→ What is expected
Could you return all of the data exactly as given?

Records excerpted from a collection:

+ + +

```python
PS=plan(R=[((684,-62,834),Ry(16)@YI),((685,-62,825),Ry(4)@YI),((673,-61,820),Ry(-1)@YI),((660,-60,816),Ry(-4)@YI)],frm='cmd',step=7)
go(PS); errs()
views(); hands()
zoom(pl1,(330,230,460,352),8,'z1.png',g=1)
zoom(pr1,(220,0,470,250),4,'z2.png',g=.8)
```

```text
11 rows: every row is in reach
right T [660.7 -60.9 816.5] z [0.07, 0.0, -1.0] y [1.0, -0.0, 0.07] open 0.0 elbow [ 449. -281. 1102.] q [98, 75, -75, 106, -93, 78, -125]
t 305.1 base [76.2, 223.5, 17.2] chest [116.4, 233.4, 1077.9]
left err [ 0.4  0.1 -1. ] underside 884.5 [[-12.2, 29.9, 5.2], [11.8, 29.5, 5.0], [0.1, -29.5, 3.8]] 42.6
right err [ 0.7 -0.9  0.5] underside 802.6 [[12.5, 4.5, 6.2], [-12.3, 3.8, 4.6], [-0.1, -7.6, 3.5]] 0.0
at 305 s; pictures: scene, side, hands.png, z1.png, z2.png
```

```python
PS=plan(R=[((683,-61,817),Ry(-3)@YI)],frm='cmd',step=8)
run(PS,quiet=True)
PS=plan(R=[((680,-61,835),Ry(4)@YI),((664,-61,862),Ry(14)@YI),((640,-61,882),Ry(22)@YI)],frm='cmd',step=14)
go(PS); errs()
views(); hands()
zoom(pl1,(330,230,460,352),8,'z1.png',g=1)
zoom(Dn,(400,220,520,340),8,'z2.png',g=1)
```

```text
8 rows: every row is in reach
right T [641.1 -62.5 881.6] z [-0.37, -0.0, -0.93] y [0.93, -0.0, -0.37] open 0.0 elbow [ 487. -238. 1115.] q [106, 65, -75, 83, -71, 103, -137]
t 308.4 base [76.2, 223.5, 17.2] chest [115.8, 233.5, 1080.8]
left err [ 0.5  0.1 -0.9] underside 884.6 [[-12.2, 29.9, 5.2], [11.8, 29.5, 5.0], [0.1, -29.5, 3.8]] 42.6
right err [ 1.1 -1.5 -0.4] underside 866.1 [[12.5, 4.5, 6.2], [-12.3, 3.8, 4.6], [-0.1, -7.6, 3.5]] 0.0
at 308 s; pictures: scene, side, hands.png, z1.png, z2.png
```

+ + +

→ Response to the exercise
```python
PS=plan(R=[((684,-62,834),Ry(16)@YI),((685,-62,825),Ry(4)@YI),((673,-61,820),Ry(-1)@YI),((660,-60,816),Ry(-4)@YI)],frm='cmd',step=7)
go(PS); errs()
views(); hands()
zoom(pl1,(330,230,460,352),8,'z1.png',g=1)
zoom(pr1,(220,0,470,250),4,'z2.png',g=.8)
```

```text
11 rows: every row is in reach
right T [660.7 -60.9 816.5] z [0.07, 0.0, -1.0] y [1.0, -0.0, 0.07] open 0.0 elbow [ 449. -281. 1102.] q [98, 75, -75, 106, -93, 78, -125]
t 305.1 base [76.2, 223.5, 17.2] chest [116.4, 233.4, 1077.9]
left err [ 0.4  0.1 -1. ] underside 884.5 [[-12.2, 29.9, 5.2], [11.8, 29.5, 5.0], [0.1, -29.5, 3.8]] 42.6
right err [ 0.7 -0.9  0.5] underside 802.6 [[12.5, 4.5, 6.2], [-12.3, 3.8, 4.6], [-0.1, -7.6, 3.5]] 0.0
at 305 s; pictures: scene, side, hands.png, z1.png, z2.png
```

```python
PS=plan(R=[((683,-61,817),Ry(-3)@YI)],frm='cmd',step=8)
run(PS,quiet=True)
PS=plan(R=[((680,-61,835),Ry(4)@YI),((664,-61,862),Ry(14)@YI),((640,-61,882),Ry(22)@YI)],frm='cmd',step=14)
go(PS); errs()
views(); hands()
zoom(pl1,(330,230,460,352),8,'z1.png',g=1)
zoom(Dn,(400,220,520,340),8,'z2.png',g=1)
```

```text
8 rows: every row is in reach
right T [641.1 -62.5 881.6] z [-0.37, -0.0, -0.93] y [0.93, -0.0, -0.37] open 0.0 elbow [ 487. -238. 1115.] q [106, 65, -75, 83, -71, 103, -137]
t 308.4 base [76.2, 223.5, 17.2] chest [115.8, 233.5, 1080.8]
left err [ 0.5  0.1 -0.9] underside 884.6 [[-12.2, 29.9, 5.2], [11.8, 29.5, 5.0], [0.1, -29.5, 3.8]] 42.6
right err [ 1.1 -1.5 -0.4] underside 866.1 [[12.5, 4.5, 6.2], [-12.3, 3.8, 4.6], [-0.1, -7.6, 3.5]] 0.0
at 308 s; pictures: scene, side, hands.png, z1.png, z2.png
```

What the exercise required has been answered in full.